'4.48 Psychosis' review — Sarah Kane's deeply personal swansong is a monumental event in recent theatre history

Read our review of 4.48 Psychosis, starring Daniel Evans, Jo McInnes and Madeleine Potter, now in performances at the Royal Court to 5 July.

Holly O'Mahony
Holly O'Mahony

Upstairs at the Royal Court, on the same intimate stage where Sarah Kane’s bleakly questioning swansong was first performed a quarter of a century ago, the three actors who originally breathed life into her words resume their positions. They have aged by 25 years; the playwright has not: she took her own life aged 28, and 4.48 Psychosis, which is famously regarded as her suicide note, premiered just 18 months after her death.

Its staging was a bold and radical act that fuelled the Court’s reputation for staging groundbreaking work, and this milestone revival under the tenure of new artistic director David Byrne, which also reunites the original creative team with director James Macdonald, emphasises a renewed commitment to this mission.

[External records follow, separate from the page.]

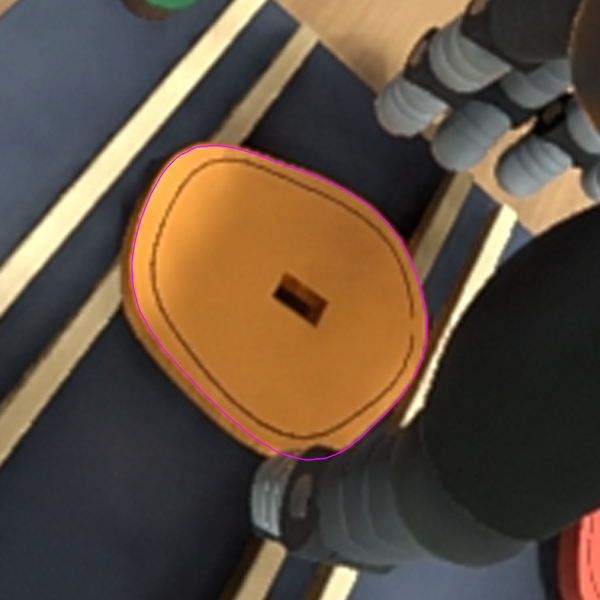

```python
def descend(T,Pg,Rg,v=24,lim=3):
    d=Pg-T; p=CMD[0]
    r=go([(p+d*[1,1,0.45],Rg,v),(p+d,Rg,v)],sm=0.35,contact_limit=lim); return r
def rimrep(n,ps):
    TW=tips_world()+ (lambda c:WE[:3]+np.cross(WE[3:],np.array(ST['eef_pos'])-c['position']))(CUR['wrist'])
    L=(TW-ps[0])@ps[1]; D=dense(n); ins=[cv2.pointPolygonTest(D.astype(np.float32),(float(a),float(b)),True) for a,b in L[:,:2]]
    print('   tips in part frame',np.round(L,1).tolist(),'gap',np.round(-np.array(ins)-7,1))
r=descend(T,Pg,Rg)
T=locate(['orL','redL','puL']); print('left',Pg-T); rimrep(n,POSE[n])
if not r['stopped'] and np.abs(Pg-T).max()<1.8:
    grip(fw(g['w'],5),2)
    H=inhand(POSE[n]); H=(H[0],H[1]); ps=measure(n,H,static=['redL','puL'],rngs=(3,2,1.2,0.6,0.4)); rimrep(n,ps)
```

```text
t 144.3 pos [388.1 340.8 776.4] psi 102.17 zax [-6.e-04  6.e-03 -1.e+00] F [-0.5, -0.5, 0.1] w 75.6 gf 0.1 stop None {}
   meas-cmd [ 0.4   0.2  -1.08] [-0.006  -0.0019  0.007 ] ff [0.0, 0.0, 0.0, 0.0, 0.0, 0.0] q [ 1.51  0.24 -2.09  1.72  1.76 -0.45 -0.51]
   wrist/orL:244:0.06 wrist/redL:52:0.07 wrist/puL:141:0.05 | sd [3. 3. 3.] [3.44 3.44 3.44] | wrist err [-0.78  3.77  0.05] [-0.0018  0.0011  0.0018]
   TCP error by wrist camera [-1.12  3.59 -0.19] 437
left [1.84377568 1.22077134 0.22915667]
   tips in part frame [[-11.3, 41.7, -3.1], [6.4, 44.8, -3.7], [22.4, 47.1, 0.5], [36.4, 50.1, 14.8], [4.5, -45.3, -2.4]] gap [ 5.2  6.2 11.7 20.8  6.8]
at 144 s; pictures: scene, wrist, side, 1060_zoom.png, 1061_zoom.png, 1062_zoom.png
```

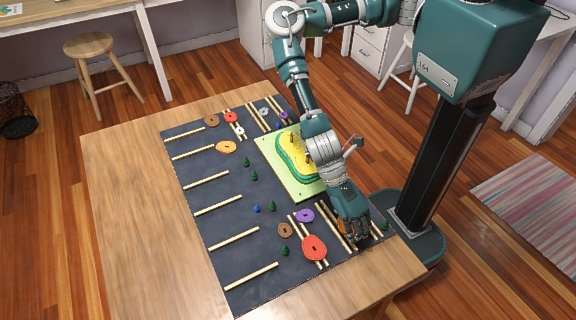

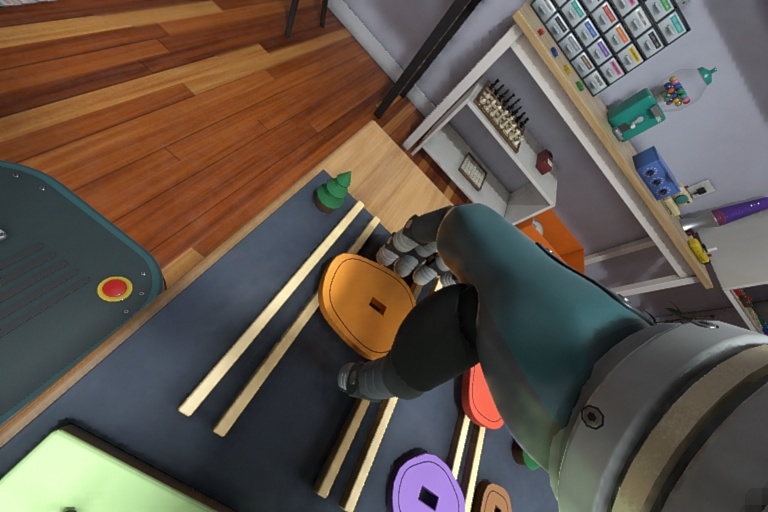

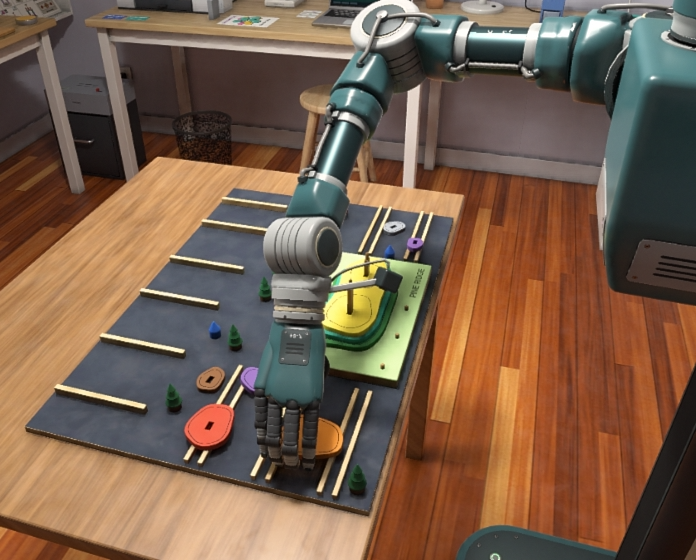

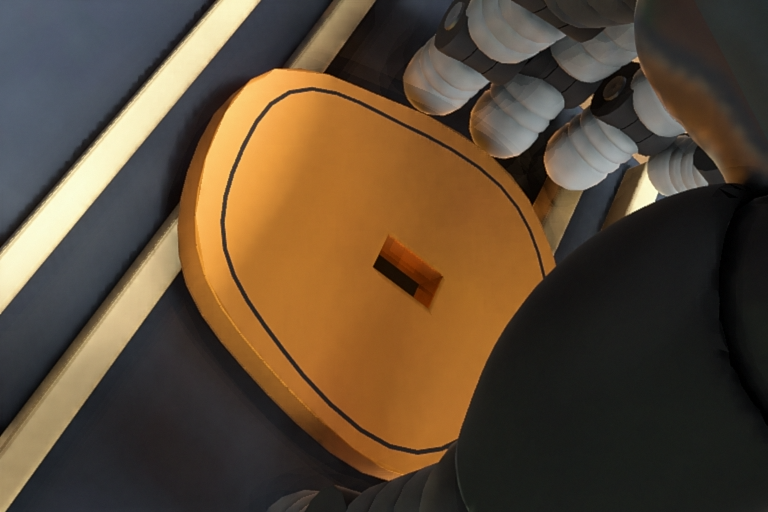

Running like an irrevocably toxic stream of consciousness, it remains striking as a deeply personal play that terribly foreshadows and explains its writer’s death, offering a window onto her final punishing thoughts. There are no named characters in the play (and subsequent versions have been performed by anywhere between three and seven actors), but a clear sense that the nameless, placeless entities on stage are one fragmented person, internally isolated and suffering from an incurable, unbearable depression that’s led to an apathy for life.

Perhaps it’s the distance from the events themselves, or that in the decades since, we’ve grown more immune to witnessing others’ terrible suffering, but the production does not seem an especially daring conduit for Kane’s knife-sharp words – not nearly as confronting as Belarus Free Theatre’s 2015 take, for instance.

4.48 Psychosis - LT - 1200

There is more sense of ennui than psychological distress to watching Daniel Evans (now joint head of the RSC, where the production will transfer), Jo McInnes and Madeleine Potter counting down numbers and listing similar-sounding words in an attempt to self-soothe or distract a frantic mind. It verges on being mechanical in places; overly conscious of protecting its original features like a precious museum artifact. And yet this allows Kane’s words, rather than the performances, to remain the posthumous star of the show.

Her character’s split persona argues with itself and battles with intrusive thoughts. She is a woman disillusioned with a tick-box-focused medical system and convinced “there’s not a drug in the world that could make life meaningful”. Yet there are glimmers of zest in her anguished longing for a lover who lives only in her imagination, and a dry, taboo humour to her musings on whether to swallow, slit or hang.

Jeremy Herbert’s original set design, in which a slanted mirror hovers over the stage, exposes the trio at all times as they lie sprawled on the floor, curled into a foetal ball or slumped in a chair – their bodies listless prisons for a caged mind. Nigel Edwards’ lighting veers from clinically bright to flickering, shadowy and sinister as the time of 4:48am comes around, signalling both despair and clarity.

Seventy minutes is plenty long enough to spend in the company of one so tortured. Kane’s words still shock, as does her unusual omniscience of how her life would end. If this particular production now seems muted, it is still a theatrical highlight of 2025, offering audiences a portal onto a monumental event in recent theatre history.

4.48 Psychosis is at the Royal Court to 5 July.